Me and Myself – Jeanette Andriulli

Yep, I’m interviewing myself today. I had an actual separate human being lined up to interview, but schedules got a bit wonky, so I’ll have to post that specific one at a later time. Ah well…

I’m a woman and I am a maker of horror, so, I’ll tell you a bit about myself today instead of having a proper interview.

What first inspired me to want to work in Film? 

My desire to work in film actually grew out of my interests in expressing myself as an artist.

I have always been an artistic person. I can remember being 3 years old sitting on my back porch in Georgia on a summer evening struggling to make my drawing of a mermaid match the one on my favorite plastic purse. I’ve stayed pretty darn determined to become an artist since then. Although my medium of expression has changed from year to year. At my core, I am always striving and struggling to bring the artwork I want to see into this world. It’s through this need to create that got me into theater in high school. This then led me to pursuing costume and set design in college.

During my first week of college I was feeling particularly overwhelmed by the amount of people and the bizarre amount of time I seemed to have on my hands. So I wandered over to the school cafe to lurk and sketch the other patrons. Anti-social me ended up making friends with this lovely writer, Maddie Ward, and she wondered if I would be interested in doing storyboarding for the film her father was producing that summer. Wide-eyed and heart in my throat- I accepted. My storyboarding landed me a position in the art department of this indie horror film called, “Fog Warning,” and after my experiences on that set I was hooked, I just wanted to keep making movies.

How did I first get into doing Production Design for horror?

“Dead Souls” cast sitting on my ‘ritual circle’ painting

After my experience on “Fog Warning” I had my heart set on becoming a production designer.
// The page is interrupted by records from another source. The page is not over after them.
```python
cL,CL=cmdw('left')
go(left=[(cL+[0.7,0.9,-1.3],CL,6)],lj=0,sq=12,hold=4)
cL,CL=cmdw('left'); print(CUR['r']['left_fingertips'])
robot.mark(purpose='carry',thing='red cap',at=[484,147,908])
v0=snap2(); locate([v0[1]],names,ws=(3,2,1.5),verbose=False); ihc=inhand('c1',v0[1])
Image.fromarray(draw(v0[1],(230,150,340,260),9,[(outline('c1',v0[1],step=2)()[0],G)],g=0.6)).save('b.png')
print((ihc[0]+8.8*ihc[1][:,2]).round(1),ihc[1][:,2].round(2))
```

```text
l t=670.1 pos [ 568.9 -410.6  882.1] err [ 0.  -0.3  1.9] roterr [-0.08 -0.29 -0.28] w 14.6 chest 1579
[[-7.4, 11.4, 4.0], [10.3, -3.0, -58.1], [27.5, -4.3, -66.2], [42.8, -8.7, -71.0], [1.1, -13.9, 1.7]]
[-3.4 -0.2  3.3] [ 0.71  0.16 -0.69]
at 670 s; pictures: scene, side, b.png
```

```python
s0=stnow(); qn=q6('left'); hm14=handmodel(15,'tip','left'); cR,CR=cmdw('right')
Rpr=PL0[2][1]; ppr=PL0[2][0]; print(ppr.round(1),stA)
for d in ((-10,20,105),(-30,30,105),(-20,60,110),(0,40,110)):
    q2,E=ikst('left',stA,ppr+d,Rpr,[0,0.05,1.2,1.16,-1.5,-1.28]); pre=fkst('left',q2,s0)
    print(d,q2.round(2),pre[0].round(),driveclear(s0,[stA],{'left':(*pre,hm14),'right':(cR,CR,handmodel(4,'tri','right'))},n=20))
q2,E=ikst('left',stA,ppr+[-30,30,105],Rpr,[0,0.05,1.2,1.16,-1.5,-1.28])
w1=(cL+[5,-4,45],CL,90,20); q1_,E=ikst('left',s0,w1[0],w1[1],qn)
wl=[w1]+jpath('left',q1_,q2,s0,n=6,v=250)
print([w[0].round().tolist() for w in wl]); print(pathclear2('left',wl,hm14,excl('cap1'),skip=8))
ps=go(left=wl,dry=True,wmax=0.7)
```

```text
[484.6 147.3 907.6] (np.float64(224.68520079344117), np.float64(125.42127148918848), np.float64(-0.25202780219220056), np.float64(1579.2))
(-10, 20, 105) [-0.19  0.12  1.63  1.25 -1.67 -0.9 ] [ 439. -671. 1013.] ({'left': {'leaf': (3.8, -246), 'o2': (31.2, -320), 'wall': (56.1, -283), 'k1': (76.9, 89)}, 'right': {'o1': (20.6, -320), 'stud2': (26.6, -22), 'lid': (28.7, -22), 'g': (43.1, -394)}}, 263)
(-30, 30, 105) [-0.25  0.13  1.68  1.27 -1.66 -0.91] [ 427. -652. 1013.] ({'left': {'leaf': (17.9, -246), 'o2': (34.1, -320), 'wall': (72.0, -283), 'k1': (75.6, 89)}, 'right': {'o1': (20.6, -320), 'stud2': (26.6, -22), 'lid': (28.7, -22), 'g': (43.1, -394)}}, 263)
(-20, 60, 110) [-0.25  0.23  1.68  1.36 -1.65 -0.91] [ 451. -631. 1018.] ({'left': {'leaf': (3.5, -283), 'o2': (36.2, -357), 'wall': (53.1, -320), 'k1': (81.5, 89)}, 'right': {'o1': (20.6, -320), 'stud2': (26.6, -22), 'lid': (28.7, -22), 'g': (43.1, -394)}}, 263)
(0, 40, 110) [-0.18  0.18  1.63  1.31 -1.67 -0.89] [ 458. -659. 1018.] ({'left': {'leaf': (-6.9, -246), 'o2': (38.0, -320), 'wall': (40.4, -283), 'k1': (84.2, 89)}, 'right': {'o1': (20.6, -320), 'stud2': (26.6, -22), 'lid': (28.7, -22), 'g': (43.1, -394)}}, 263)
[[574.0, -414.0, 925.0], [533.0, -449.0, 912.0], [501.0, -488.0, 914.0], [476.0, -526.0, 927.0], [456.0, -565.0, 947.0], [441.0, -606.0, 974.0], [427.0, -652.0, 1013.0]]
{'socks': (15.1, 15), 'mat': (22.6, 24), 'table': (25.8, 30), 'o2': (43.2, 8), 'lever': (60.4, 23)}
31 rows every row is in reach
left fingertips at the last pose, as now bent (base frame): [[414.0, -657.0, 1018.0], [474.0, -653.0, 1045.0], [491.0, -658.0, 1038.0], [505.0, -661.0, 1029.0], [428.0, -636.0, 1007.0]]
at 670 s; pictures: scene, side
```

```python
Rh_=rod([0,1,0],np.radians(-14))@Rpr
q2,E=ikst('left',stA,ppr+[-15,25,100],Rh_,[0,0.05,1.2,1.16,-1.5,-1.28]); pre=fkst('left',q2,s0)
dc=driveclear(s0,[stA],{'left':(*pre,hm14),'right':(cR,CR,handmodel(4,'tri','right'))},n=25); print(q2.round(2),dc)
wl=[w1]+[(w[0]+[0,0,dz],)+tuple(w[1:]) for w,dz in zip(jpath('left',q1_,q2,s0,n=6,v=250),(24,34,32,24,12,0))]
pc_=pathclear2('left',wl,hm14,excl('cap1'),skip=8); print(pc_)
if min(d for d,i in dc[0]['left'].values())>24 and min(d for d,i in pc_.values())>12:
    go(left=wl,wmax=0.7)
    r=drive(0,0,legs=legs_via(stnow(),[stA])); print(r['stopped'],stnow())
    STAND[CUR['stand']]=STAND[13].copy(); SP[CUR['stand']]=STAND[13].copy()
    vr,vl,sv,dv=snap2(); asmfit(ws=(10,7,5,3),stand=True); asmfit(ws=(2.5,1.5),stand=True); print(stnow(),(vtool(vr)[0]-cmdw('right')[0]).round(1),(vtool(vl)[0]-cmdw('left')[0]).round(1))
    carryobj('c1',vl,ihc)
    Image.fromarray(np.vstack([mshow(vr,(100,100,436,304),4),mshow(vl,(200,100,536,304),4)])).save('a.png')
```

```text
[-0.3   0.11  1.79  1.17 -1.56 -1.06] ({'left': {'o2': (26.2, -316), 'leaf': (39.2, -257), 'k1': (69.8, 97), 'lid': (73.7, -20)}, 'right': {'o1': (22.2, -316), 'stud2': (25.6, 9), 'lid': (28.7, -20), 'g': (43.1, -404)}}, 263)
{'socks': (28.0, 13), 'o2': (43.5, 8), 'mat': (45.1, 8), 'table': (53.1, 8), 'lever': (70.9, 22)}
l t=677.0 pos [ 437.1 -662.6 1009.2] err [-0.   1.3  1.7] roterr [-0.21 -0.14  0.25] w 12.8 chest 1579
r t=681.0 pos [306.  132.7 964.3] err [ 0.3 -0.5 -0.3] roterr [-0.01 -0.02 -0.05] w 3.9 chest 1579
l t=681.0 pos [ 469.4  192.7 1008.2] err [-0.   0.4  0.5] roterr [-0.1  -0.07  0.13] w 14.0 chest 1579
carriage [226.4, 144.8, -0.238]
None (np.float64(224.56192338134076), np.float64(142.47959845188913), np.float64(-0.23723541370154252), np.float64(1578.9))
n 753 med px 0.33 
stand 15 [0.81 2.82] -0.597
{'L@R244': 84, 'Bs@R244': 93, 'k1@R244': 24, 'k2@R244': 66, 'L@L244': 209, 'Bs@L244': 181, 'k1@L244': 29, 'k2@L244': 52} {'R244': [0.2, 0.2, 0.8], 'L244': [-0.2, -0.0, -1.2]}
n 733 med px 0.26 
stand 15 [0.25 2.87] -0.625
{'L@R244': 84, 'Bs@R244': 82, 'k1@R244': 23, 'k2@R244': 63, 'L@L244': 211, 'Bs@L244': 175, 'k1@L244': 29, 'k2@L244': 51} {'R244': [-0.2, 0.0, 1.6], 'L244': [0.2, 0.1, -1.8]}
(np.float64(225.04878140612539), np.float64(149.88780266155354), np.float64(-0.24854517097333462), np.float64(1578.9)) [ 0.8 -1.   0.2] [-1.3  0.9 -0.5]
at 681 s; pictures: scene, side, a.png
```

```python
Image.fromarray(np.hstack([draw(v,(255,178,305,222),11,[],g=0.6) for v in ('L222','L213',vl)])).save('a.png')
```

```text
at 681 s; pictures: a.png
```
So every summer off from school I was charming my way onto the crews of local film sets. And because of the training I was getting at the University of Connecticut I was able to slip into the production designer role. I designed for an indie bio-pic about the poet William Meredith called “Marathon,” and an urban action film called “Diamond Ruff.”  It was through connections I made on those sets that eventually gave me a chance to get back into horror-land. “Dead Souls” was my first production design credit in the genre. Although the first horror feature I designed solo was “Five Senses of Fear” for the Chiller channel.

 What does a Production designer do anyway?

Good question, me.

The production designer is the person in charge of  designing the look of all of the things the actors interact with. From the objects they use (props), to the spaces they exist in (Sets) and the objects that help give the sets character (set dressing). The production designer organizes the art department to get everything done and is the the department’s main link to the director’s vision and the rest of the departments.

What about working on horror is the best and/or worst thing?

The best thing about working on horror is experiencing the wonderful decaying locations these types of projects are shot in. I love exploring these forgotten and decaying corners of our world. The worst thing is that these lovely grimy locations tend to be a bit unsafe when I first arrive. So normally it is production, my art department and myself having to bleach away the mold and up and fix up broken stairs before we go around and paint fake mold and build fake broken stairs. Redundant? Yep. But no one likes breathing in black mold or broken ankles.

Tell me something interesting about a project you designed recently.

Actress Athena Grant covered in Glowing hand prints

Ok, self.  Did you know that regular old liquid Tide detergent looks awesome under black light? My artistic director and I had a ton of fun smearing it all over the set and actors for the black light scene in Deep in the Darkness. What wasn’t so fun was spending the entire next day mopping it all up with buckets of water drawn from the river next to the house. Yeah, there was no running water there. 😛

Do I feel that my gender has effected my experiences in the industry?

Not a bit. I see women rocking the heck out of horror and film in every position, and a couple of them I have introduced to you here during my Horror and Her Makers series. I see women as directors, writers, designers, and cinematographers working as equals with their male coworkers on many of the projects I work on. I know that there has been a history of bias and unbalanced roles between genders but my experience shows that the current generation isn’t stuck in the mindset of the past.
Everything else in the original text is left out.